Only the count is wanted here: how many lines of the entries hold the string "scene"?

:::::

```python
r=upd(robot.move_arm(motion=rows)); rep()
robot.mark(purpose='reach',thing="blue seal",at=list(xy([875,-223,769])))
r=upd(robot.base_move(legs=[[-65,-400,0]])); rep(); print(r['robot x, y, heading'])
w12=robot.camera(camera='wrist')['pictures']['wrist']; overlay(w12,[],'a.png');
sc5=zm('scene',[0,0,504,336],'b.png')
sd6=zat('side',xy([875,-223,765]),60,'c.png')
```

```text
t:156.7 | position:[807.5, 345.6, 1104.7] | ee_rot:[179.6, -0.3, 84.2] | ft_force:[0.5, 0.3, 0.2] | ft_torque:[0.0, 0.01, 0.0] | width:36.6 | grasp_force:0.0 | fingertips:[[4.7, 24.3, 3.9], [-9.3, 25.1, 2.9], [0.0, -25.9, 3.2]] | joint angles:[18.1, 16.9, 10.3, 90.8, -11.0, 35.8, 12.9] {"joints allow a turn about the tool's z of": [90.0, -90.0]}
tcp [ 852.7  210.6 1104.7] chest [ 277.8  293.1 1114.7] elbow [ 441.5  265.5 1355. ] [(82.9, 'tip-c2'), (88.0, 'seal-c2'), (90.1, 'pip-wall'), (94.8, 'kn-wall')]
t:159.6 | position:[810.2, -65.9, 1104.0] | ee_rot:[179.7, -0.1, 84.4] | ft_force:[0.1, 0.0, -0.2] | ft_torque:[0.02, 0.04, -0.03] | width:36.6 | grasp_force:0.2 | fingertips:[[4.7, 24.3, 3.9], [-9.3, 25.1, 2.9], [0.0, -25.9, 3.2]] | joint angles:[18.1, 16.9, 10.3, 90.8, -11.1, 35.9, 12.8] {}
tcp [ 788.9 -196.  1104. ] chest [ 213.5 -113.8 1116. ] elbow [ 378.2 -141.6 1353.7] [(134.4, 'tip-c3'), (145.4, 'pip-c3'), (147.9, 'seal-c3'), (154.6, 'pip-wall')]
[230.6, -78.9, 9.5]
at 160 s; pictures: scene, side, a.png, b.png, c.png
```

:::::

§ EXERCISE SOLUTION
2